Since Hagen-Wiest took over in May 2025, Eatrenalin’s food offering has gone up a gear, with Michelin describing a meal there as “a unique, almost futuristic gastronomic experience”. The star has spurred its founders on to expand the Eatrenalin concept internationally. Dinner begins with an apéritif and amuse-bouches in the Champagne room, then moves to the Waterfall room (complete with an LED waterfall) where diners are introduced to their AI host, Lina. In the Discovery room diners are assigned their floating seats that carry them from room to room, rotating and tipping back to guide diners’ attention to certain special effects. In the Ocean room yellowtail sashimi is served to dreamy projections of drifting jellyfish.

In the Taste room the chairs tip back to draw diners’ attention to the graphics on the ceiling, while in the Universe room people eat beneath a giant hanging globe. In the Japanese-inspired Umami room you’ll be served black cod with a sweet miso glaze, and duck gyoza with shiitake mushrooms paired with plenty of sake. Next you’re taken into the control room of a spaceship and are rocketed into the cosmos, landing on the moon, where you can enjoy a heart-stopping view of Earth while you eat your main course in the near-dark. For a final flourish, dessert descents from a light fixture suspended from the ceiling. The experience ends in the Incarnation room where AI assistant Lina has transformed into a human. 

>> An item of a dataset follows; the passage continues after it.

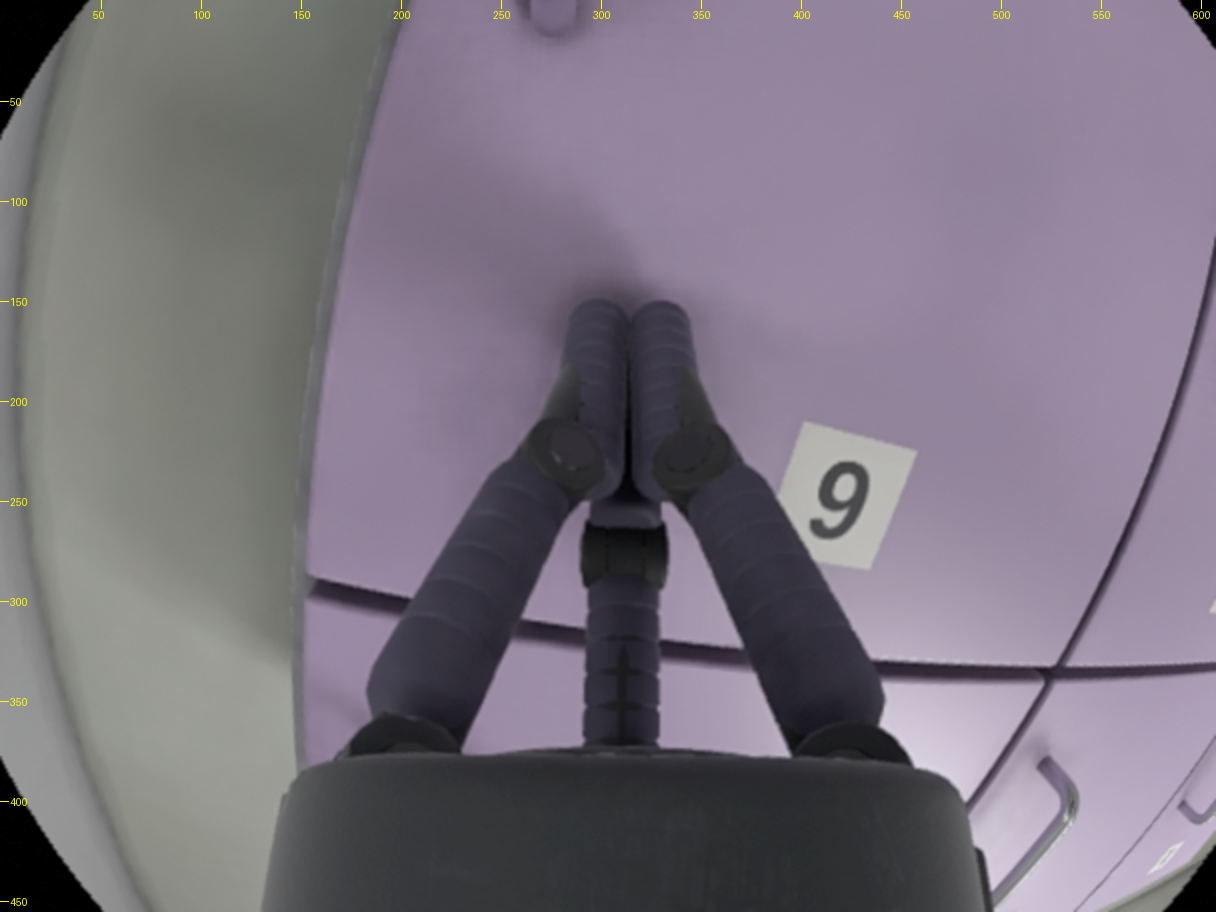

1. Frida Kahlo: The Making Of An Icon

Open now until 3 January 2027
Location: London, UK
Experience Sector: Immersive Art

I’m old enough to remember the last time the Tate Modern put on a major retrospective of revolutionary Mexican painter Frida Kahlo. It’s current blockbuster show – Frida: The Making of an Icon, highlights how the world has changed over the last 20 years in our social media era. This year’s spectacle tells the story of how Kahlo became one of the most influential artists of all time, a cultural phenomenon, and an internationally recognised commercial icon that many different communities claim as their own. 

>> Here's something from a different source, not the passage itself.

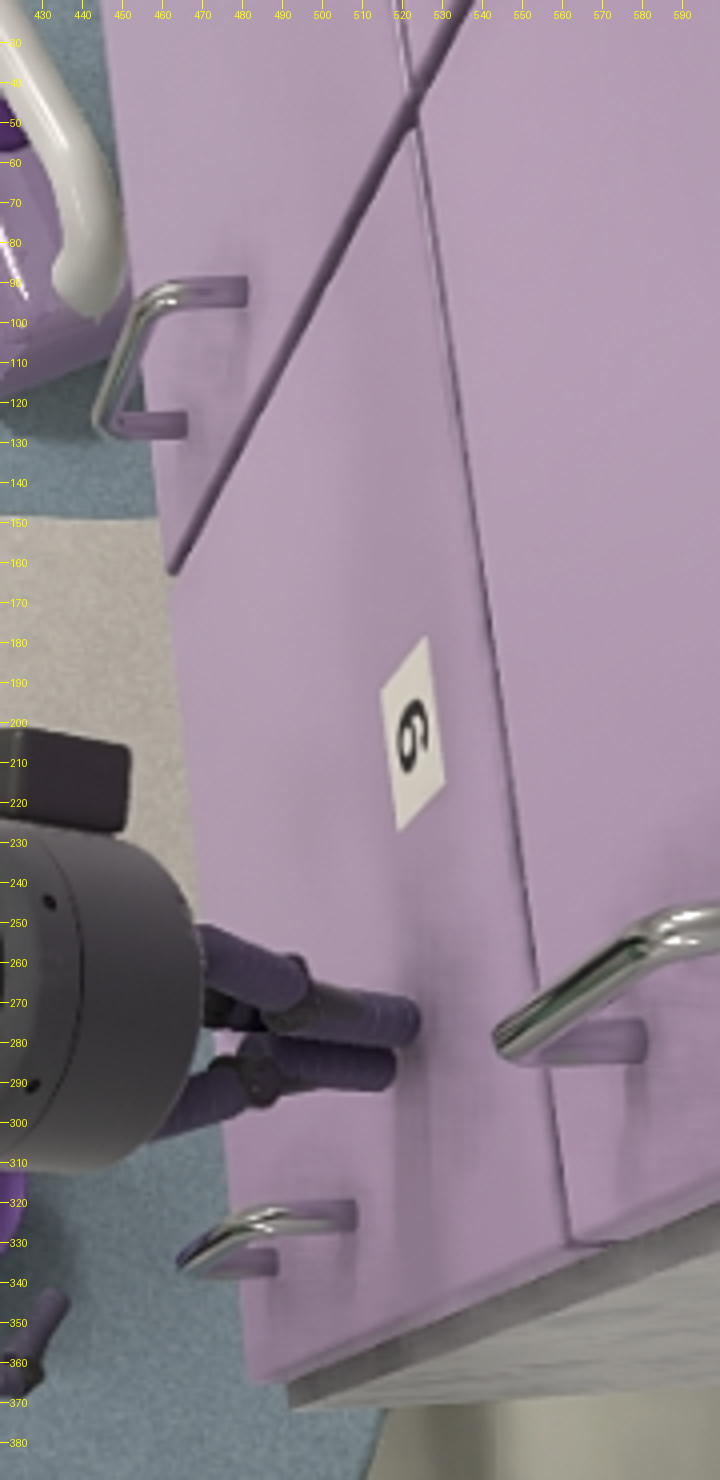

Perhaps disappointingly for die-hard Frida fans, you’ll only get to see 34 original works at the exhibition, as, given her rising popularity, her paintings are proving harder for galleries to loan. The paintings and drawings that are on view demonstrate the many faces of Frida Kahlo: the wife, the intellectual, the artist, and the activist. Alongside treasured garments, jewellery, photographs and memorabilia, the show features works by her contemporaries and the artists she inspired from later generations, celebrating her lasting impact on those who continue to reimagine and reclaim her remarkable story. 

Look out for Mary McCartney’s striking photo of artist Tracey Emin dressed as Frida lying on a bed. The show ends with an exploration of ‘Fridamania’ and Kahlo’s transformation into a global brand in a section that includes over 200 commercial objects that encompass her art, image, style and persona. We’re imagining plant pots, socks, tote bags and tea cups aplenty. For the full 360-degree experience you can top off your visit with a Frida Kahlo-themed lunch at the gallery’s restaurant created by Mexican wunderkind Santiago Lastra of KOL.